Убранство остальных было куда более пышным. Справа от Посланца стоял человек в отполированном до зеркального блеска доспехе: его панцирь, наручи и поножи сверкали на солнце. В левой руке воин держал великолепный щит, а у пояса висел длинный меч в богато украшенных ножнах. Трое справа от него были облачены в пестрые доспехи, частью стальные, частью кожаные, один из них был совсем бос, на другом красовался шлем, скрывающий лицо, у третьего в руке была сжата секира с бородкой.

Не думая, поддавшись внезапной ярости, Кедрин обернулся, ища ближайшего стрелка. Выхватив у него лук, он быстро приладил стрелу и оттягивал тетиву до тех пор, пока она не коснулась его губ. Юноша прицелился в укутанного мехами Посланца и, уже спуская тетиву, услышал, как Бедир говорит: «Слишком далеко». Но ему было все равно: он жаждал, чтобы стрела пронзила черное сердце, если у Посланца вообще оно есть.

Стрела не долетела, Бедир был прав, она упала на камни в нескольких шагах от цели. Кедрин в бессильной ярости стиснул зубы, видя, как чародей беспечно глядит на зря пущенную стрелу, а затем поднял взгляд к Кедрину, и бесплотные губы раздались в беззвучном смехе.

Он выстрелил бы снова, но Бедир положил руку ему на плечо со словами:

— Не сейчас. Он слишком далеко. Предоставь это орудиям.

Принц возвратил лук хозяину и положил ладони на теплый камень парапета, его трясла дрожь. Отец крепче сжал плечо сына, нахмурившись и не зная, как успокоить.

— Кедрин, ты еще навоюешься, когда они подойдут к стенам.

Он почувствовал, как дрожь понемногу унимается, и понял — отец решил, что им овладело боевое безумие. Юноша встряхнул головой, голос его прозвучал резко и отрывисто:

— Он не подойдет к стенам. Это не в его правилах. Он ходит по темной тропе, и все же я должен его убить.

— Ты или кто-то другой, неважно, — сказал Бедир. — Главное, что мы его уничтожим.

Тогда Кедрин оборотился лицом к отцу и веско произнес:

— Не думаю, что кто-то другой может убить его. Думаю, что такой человек есть только один — я сам.

Бедир воззрился на сына, догадываясь о перемене, но не понимая, в чем она состоит.

— Что с тобой случилось? — мягко спросил он. — Ты… ты стал другим.

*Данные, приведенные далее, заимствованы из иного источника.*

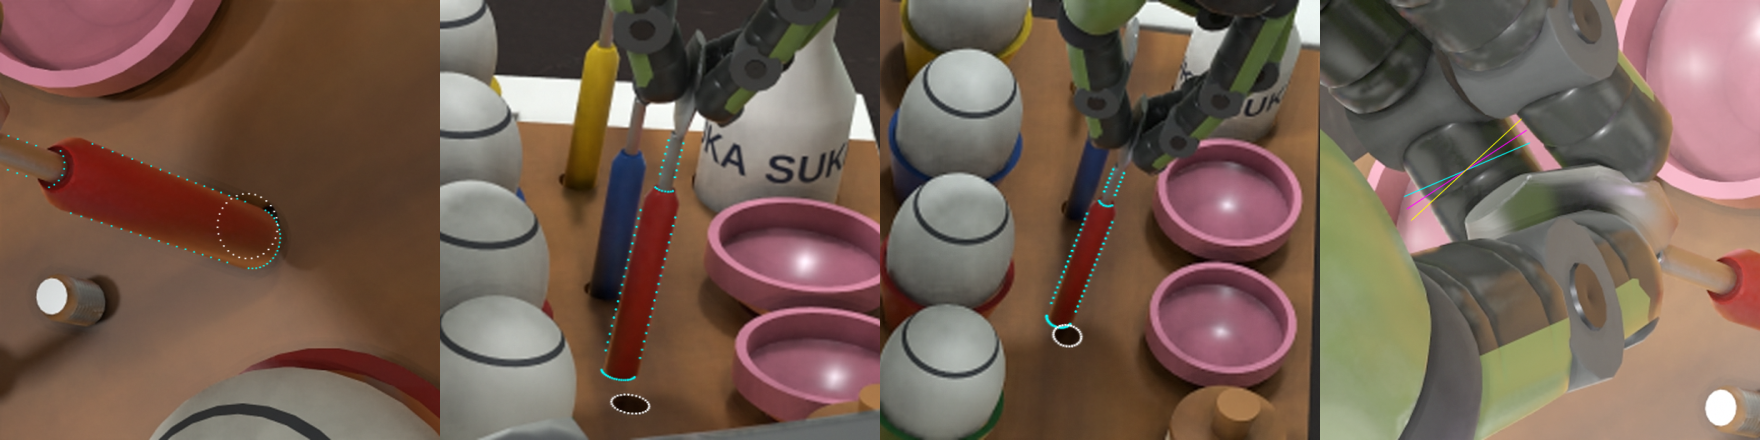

— Да, — Кедрин кивнул. — Я стал другим. Не ведаю, что изменилось во мне, но знаю — я уже не прежний. Я слышал, как говорила Грания, когда умирала.

— Это так необычно? — спросил Бедир. — Что она сказала?

— Не голосом, — уточнил Кедрин, видя, что отец не понял. — Я слышал ее разумом. Уинетт сказала, что такого дара не было ни у одного мужчины. А Грания сказала, что во мне есть сила.

— Писание Аларии, — пробормотал Бедир. — О, понять бы нам его смысл.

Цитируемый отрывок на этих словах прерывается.